Why I’m falling out of love with Formula One

Ever had the feeling that you’re sticking with someone (or something) purely to see if things will get better or not?

I’m in this situation currently, and don’t worry, everything’s rosy in my personal life, but a long time love affair of mine is soon to come to an end it seems. Like the Righteous Brothers, I’ve lost that loving feeling.

I’ll cut to the chase, I’ve been watching Formula One for 15 years, and in those 15 years I’ve staunchly stuck by F1. Even after the US Grand Prix debacle in 2005, when my favourite drivers Michael Schumacher, Jenson Button et al departed. But now I’m struggling to find any enthusiasm for my beloved sport.

Sure this is a tad dramatic and over the top, but I’ve spoken to a few people who’ve suffered the same fate, so I aren’t alone.

I’ve been following the British Touring Car Championship closely this season, article on that to come, and I’ve enjoyed watching that both live and in replays on TV a lot more than I’ve enjoyed F1 in a long time.

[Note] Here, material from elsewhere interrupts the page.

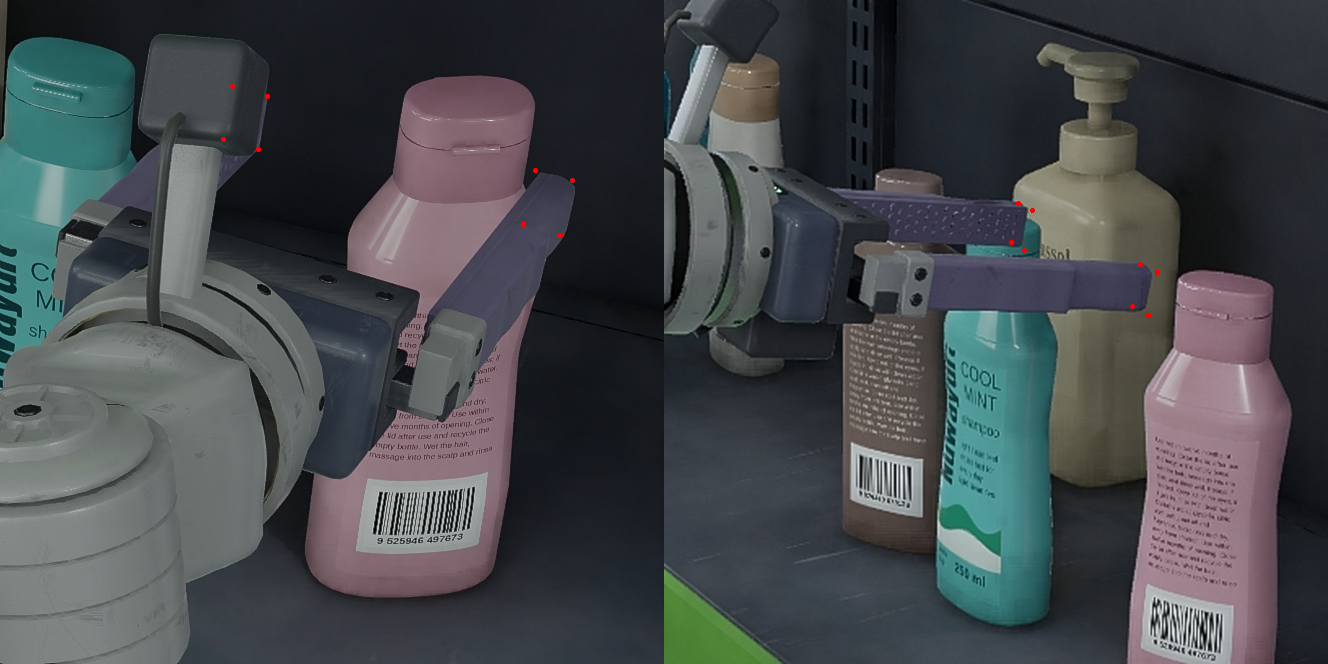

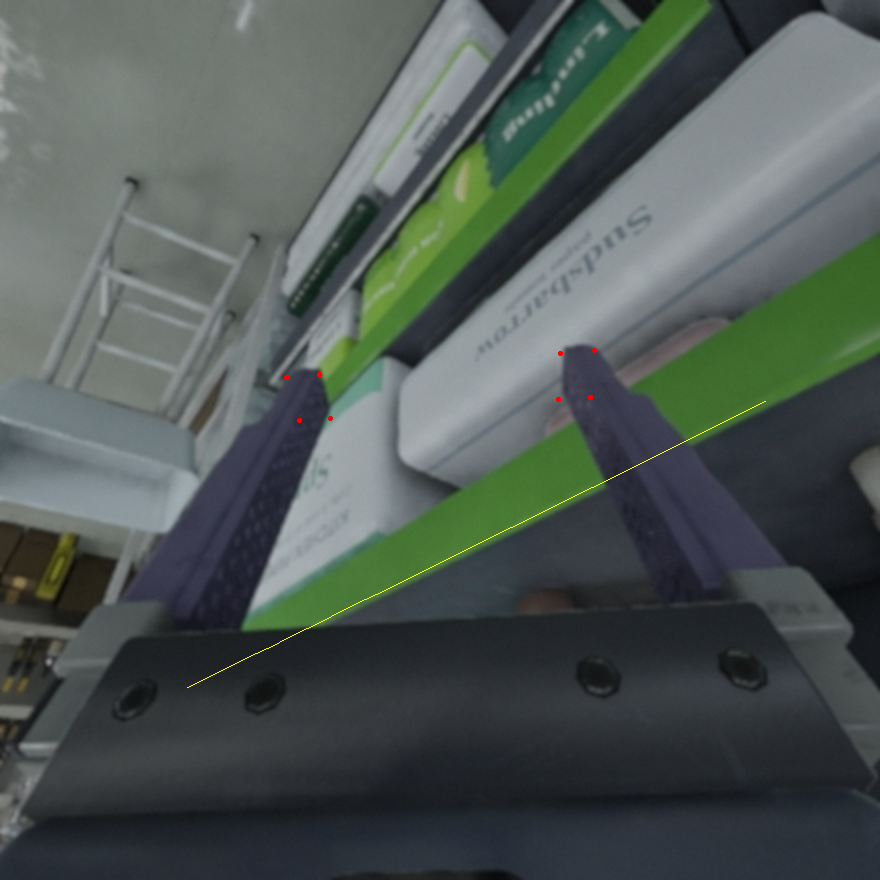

I used to religiously watch every session, eyes bolted to the TV, and I’d even watch the highlights a few hours later. But this season I can honestly say I’ve watched two maybe three races live, and even then I’ve struggled to stay enthused. I’d rather see how people are reacting to it on Twitter, because it’s more fun.

What I don’t know is, is why now? I’ve seen some of the worst of F1 in these last few years, the sad deaths of Jules Bianchi and Maria De Villota, scandal after scandal, and dominance aplenty, with Ferrari, Red Bull and Mercedes all enjoying spells during my time with the sport.

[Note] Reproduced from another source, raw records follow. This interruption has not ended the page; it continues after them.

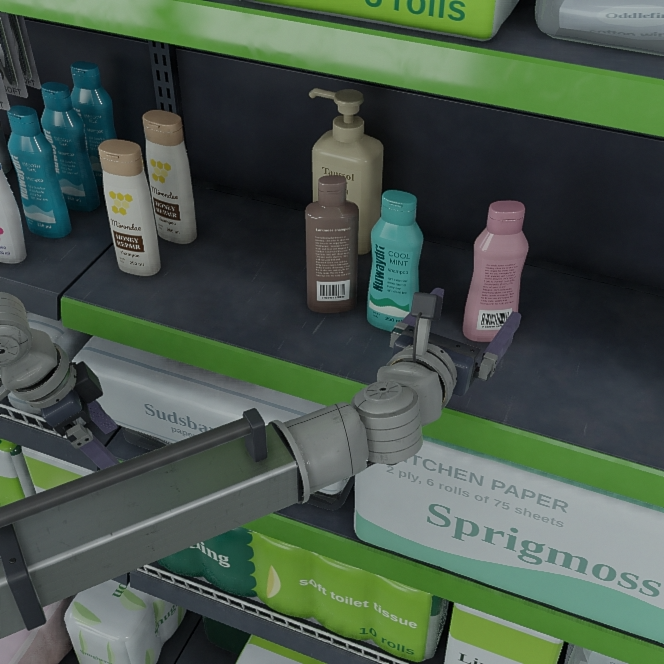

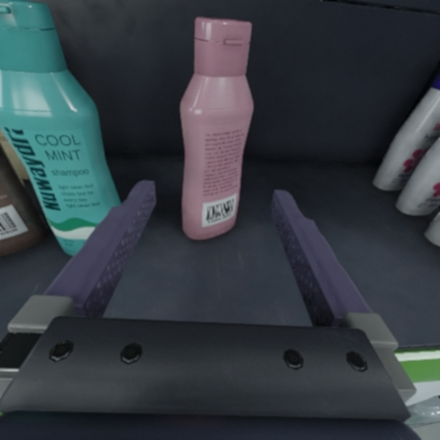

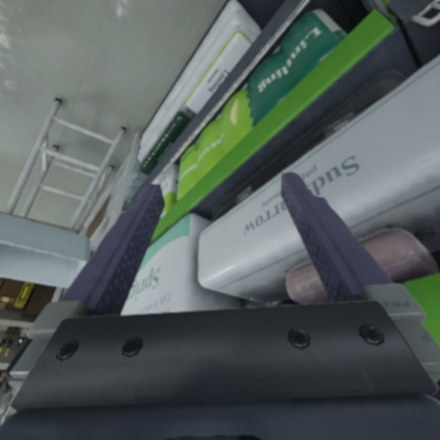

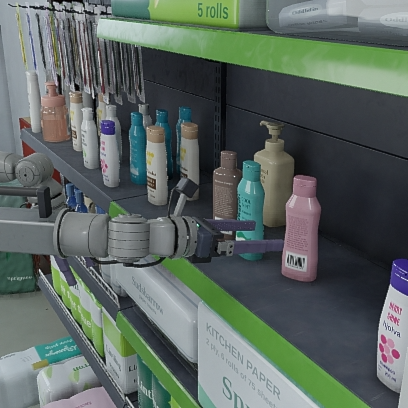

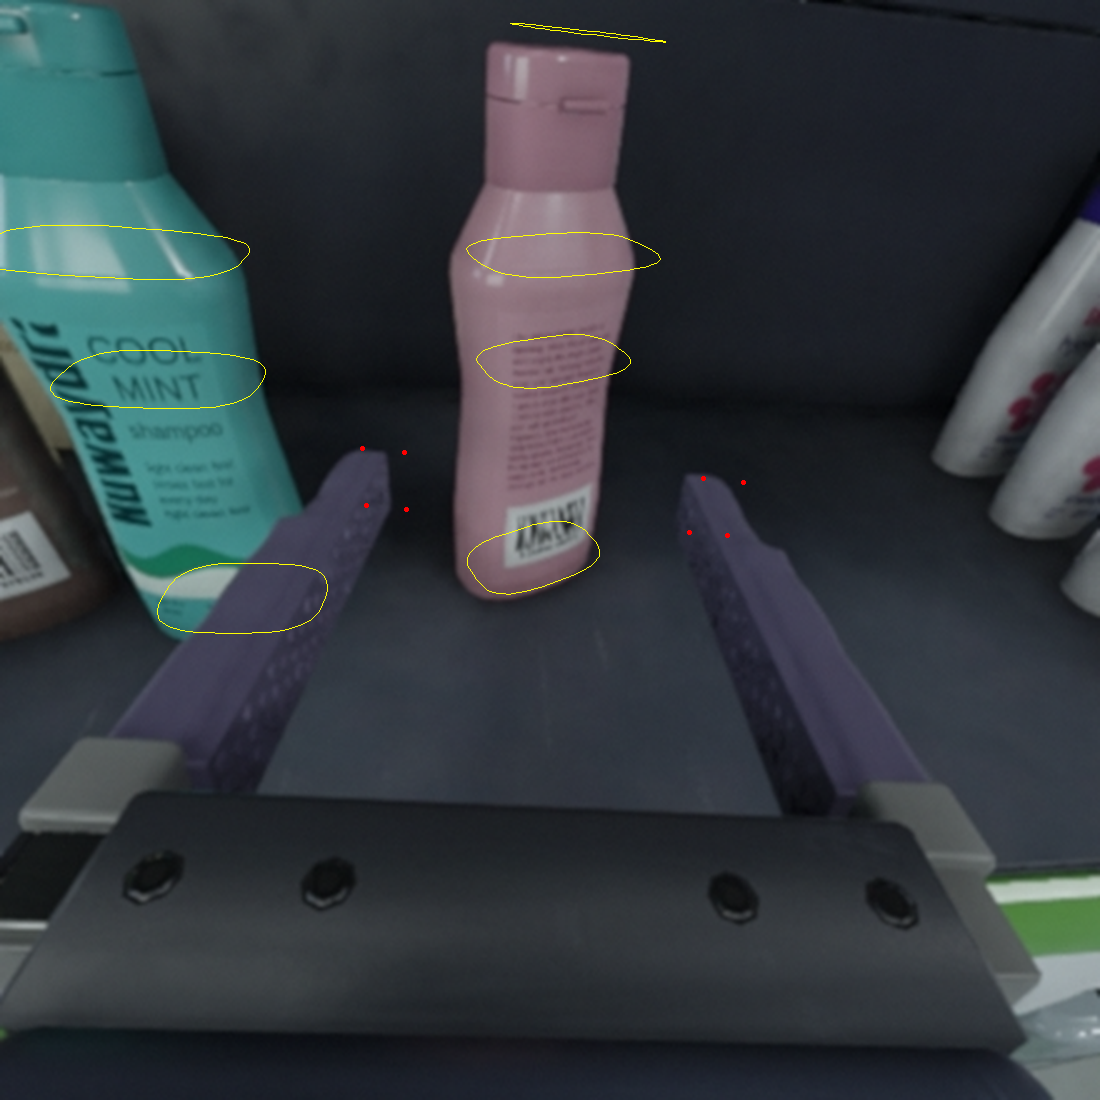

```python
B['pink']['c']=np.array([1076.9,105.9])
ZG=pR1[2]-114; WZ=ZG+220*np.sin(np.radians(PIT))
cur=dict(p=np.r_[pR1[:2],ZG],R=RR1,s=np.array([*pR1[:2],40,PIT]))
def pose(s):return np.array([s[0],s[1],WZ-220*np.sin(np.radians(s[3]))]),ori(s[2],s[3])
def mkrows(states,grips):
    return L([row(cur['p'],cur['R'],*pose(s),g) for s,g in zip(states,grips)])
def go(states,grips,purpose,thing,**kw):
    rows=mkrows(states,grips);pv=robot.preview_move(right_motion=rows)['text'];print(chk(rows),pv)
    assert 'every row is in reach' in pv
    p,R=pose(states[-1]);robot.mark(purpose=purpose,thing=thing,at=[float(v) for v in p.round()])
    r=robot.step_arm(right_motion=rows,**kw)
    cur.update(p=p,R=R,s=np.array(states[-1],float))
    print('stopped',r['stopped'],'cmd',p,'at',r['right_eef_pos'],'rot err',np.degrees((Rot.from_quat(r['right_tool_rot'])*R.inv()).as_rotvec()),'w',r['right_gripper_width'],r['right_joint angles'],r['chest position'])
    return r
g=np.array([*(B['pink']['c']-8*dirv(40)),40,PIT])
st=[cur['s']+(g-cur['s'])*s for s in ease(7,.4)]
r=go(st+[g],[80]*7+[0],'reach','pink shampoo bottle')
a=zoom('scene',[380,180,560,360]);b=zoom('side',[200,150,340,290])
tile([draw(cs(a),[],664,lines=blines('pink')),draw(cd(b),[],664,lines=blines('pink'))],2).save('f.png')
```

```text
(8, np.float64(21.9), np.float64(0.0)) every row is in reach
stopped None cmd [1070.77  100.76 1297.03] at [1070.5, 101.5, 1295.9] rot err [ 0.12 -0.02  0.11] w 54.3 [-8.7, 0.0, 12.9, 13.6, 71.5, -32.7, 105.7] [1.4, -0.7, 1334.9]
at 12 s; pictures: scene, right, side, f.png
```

I’ve also endured races being built up as the second coming but turning into damp squibs before my eyes. Case in point being the recent Singapore GP. Ferrari were tipped to be stronger and take the fight to Lewis Hamilton. However neither Prancing Horse saw the first corner, and Lewis romped to victory.

I’m not saying this is the end for us, I’ll still watch and keep up with F1. I mean I can name every champion ever In just over a minute (it’s my party trick), and I have so much knowledge about it that to put that to waste would be a shame.

I’ve complained a lot but I’ve seen some magnificent stuff too. May I present the 2011 Canadian Grand Prix? Four hours of F1, resulting in Jenson Button snatching victory from Sebastian Vettel on the very last lap after being sent to the back of the pack twice. Races like that realise how good F1 can be.

I’ll still watch, but I don’t think I’ll be as enthused as I once was, unless like in all classic love stories it does something to make me stay. Again, a tad dramatic but that’s me, all bells and whistles.

I’ll stick to watching archive footage from a time gone by, much like my music taste, I fear I was born at the wrong time. Now I hear you sharpening your anti-millennial pitchforks. “I was born in the wrong generation,” a typical phrase nowadays, but genuinely, I know how lucky I am to be alive now and not then, but it’s hard not to wonder what would have happened if I was.

What I’d have given to watch greats like Graham Hill, Jim Clark, Ayrton Senna, Alain Prost, and so on live and in the flesh.

Anyway, that’s enough of this, I have faith in the sport I’ve followed religiously, and I don’t think it’s time to cancel my F1 Racing subscription just yet. Though like Vettel’s 2017 title chances, it’s very much in the last chance saloon.